Accordingly, the preceding merely illustrates the principles of the invention. It will be appreciated that those skilled in the art will be able to devise various arrangements which, although not explicitly described or shown herein, embody the principles of the invention and are included within its spirit and scope. Furthermore, all examples and conditional language recited herein are principally intended to aid the reader in understanding the principles of the invention and the concepts contributed by the inventors to furthering the art, and are to be construed as being without limitation to such specifically recited examples and conditions. Moreover, all statements herein reciting principles, aspects, and embodiments of the invention as well as specific examples thereof, are intended to encompass both structural and functional equivalents thereof. Additionally, it is intended that such equivalents include both currently known equivalents and equivalents developed in the future, i.e. , any elements developed that perform the same function, regardless of structure. Moreover, nothing disclosed herein is intended to be dedicated to the public regardless of whether such disclosure is explicitly recited in the claims.

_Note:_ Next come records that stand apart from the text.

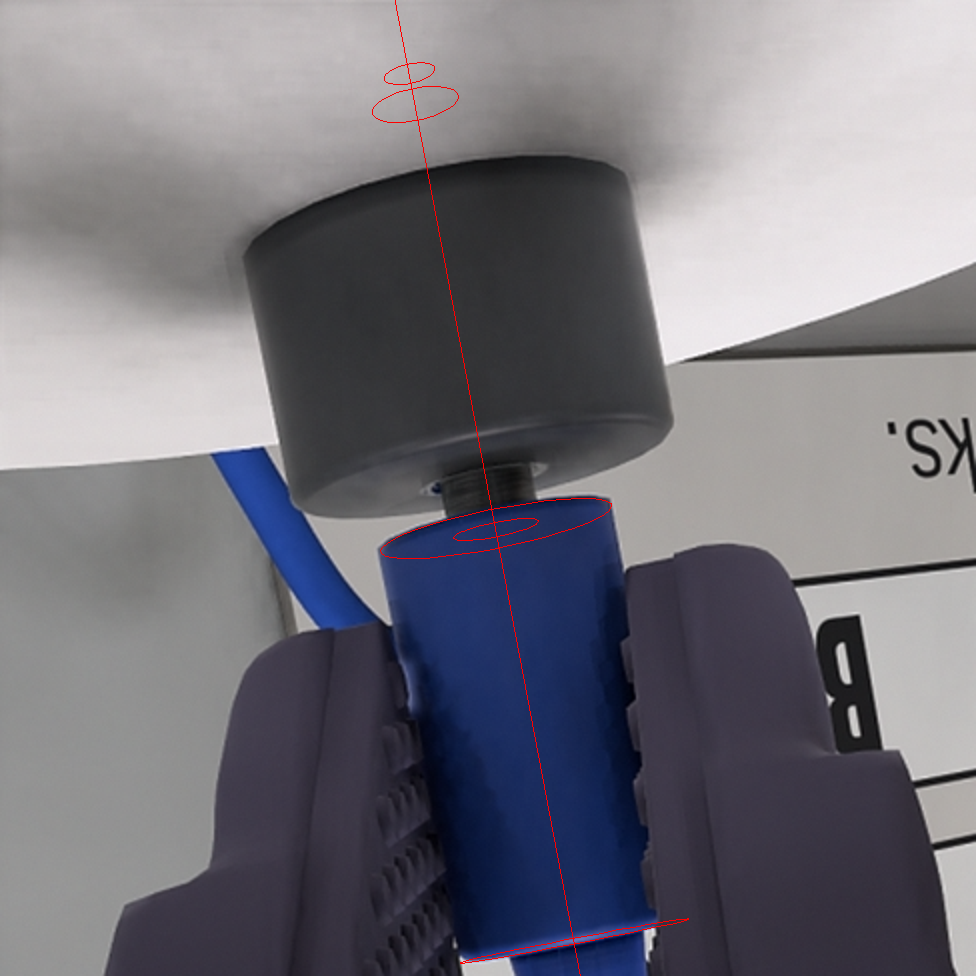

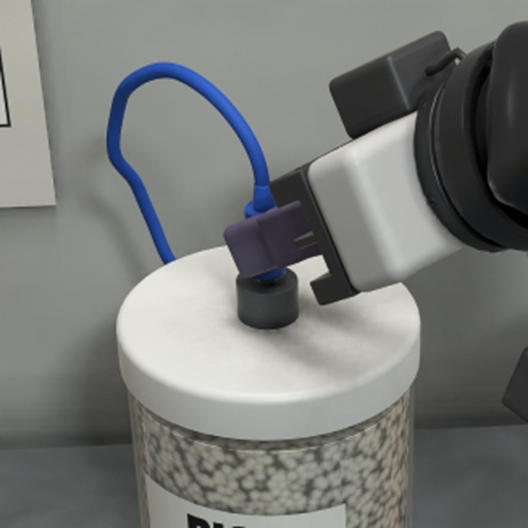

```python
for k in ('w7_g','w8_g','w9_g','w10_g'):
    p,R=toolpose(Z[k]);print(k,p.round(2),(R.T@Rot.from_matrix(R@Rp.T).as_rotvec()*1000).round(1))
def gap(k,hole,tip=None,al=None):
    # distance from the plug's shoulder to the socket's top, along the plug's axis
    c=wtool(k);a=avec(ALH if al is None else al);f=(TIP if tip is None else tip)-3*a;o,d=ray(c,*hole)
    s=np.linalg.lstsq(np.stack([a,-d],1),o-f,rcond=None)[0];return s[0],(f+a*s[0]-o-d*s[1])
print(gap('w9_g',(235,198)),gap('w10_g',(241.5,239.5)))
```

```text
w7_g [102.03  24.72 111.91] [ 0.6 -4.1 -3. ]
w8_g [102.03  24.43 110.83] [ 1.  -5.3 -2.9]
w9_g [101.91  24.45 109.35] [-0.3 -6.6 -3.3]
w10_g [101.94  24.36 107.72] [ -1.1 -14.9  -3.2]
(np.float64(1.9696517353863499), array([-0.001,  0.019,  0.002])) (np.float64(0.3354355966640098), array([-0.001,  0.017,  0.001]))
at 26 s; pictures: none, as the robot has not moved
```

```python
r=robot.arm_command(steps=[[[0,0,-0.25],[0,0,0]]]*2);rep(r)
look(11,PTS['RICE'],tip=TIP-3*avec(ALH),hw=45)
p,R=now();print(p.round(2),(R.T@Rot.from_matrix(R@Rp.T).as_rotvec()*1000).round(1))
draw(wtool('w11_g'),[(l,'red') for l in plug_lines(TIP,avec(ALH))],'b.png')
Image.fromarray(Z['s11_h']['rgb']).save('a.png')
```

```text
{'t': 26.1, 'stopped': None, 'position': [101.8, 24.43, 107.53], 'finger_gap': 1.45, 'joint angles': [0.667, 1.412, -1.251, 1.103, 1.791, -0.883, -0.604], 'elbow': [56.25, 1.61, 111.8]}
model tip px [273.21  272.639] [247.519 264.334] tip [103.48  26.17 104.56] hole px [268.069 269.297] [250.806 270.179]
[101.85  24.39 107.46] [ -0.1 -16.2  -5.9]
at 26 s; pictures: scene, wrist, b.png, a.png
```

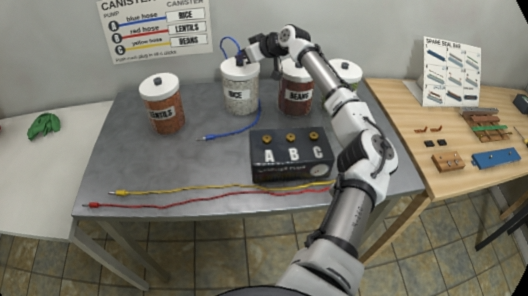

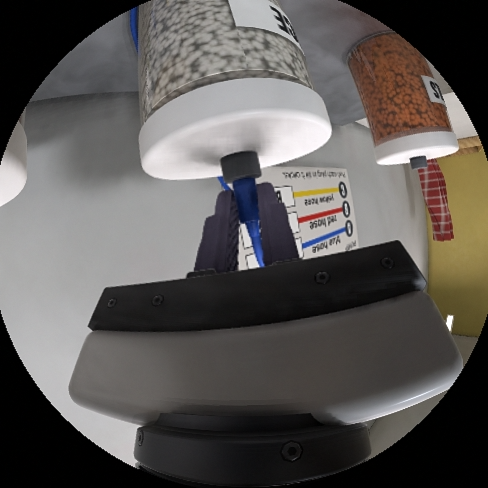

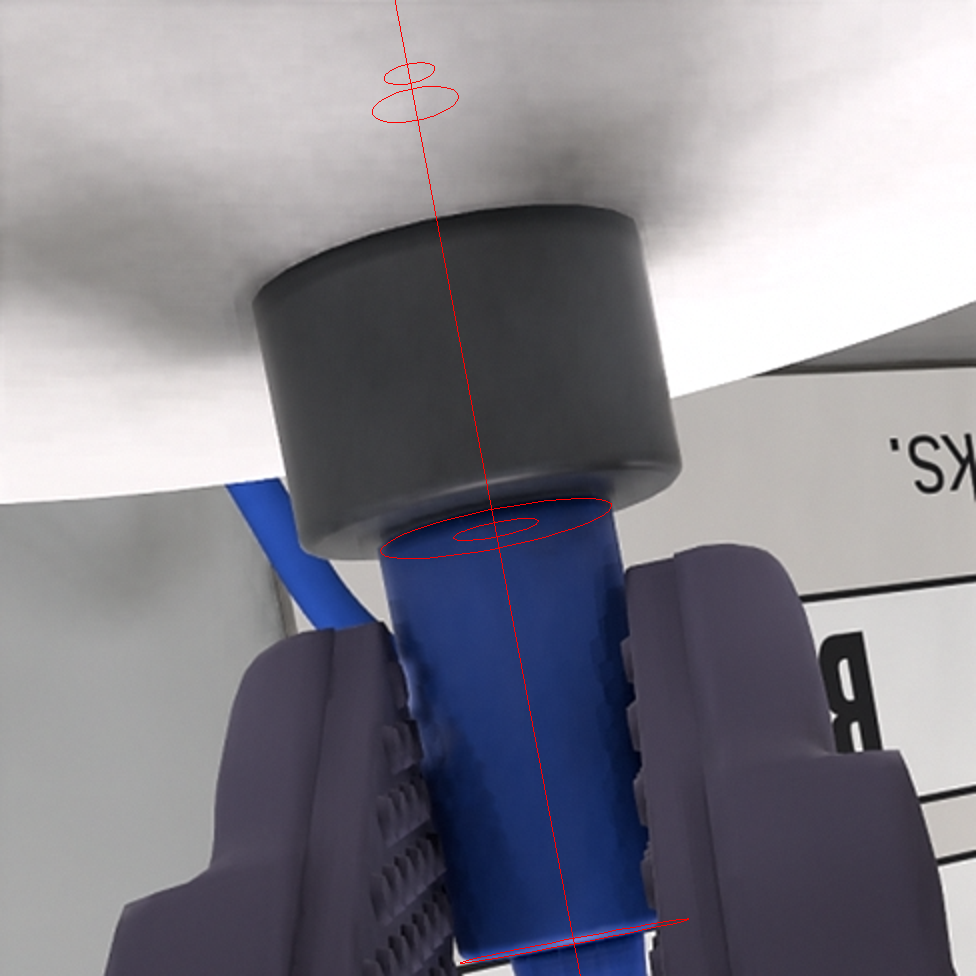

The scope of the present invention, therefore, is not intended to be limited to the exemplary embodiments shown and described herein. Rather, the scope and spirit of present invention is embodied by the appended claims. In the claims, 35 U.S.C. §112(f) or 35 U.S.C. §112(6) is expressly defined as being invoked for a limitation in the claim only when the exact phrase "means for" or the exact phrase "step for" is recited at the beginning of such limitation in the claim; if such exact phrase is not used in a limitation in the claim, then 35 U.S.C. § 112 (f) or 35 U.S.C. §112(6) is not invoked.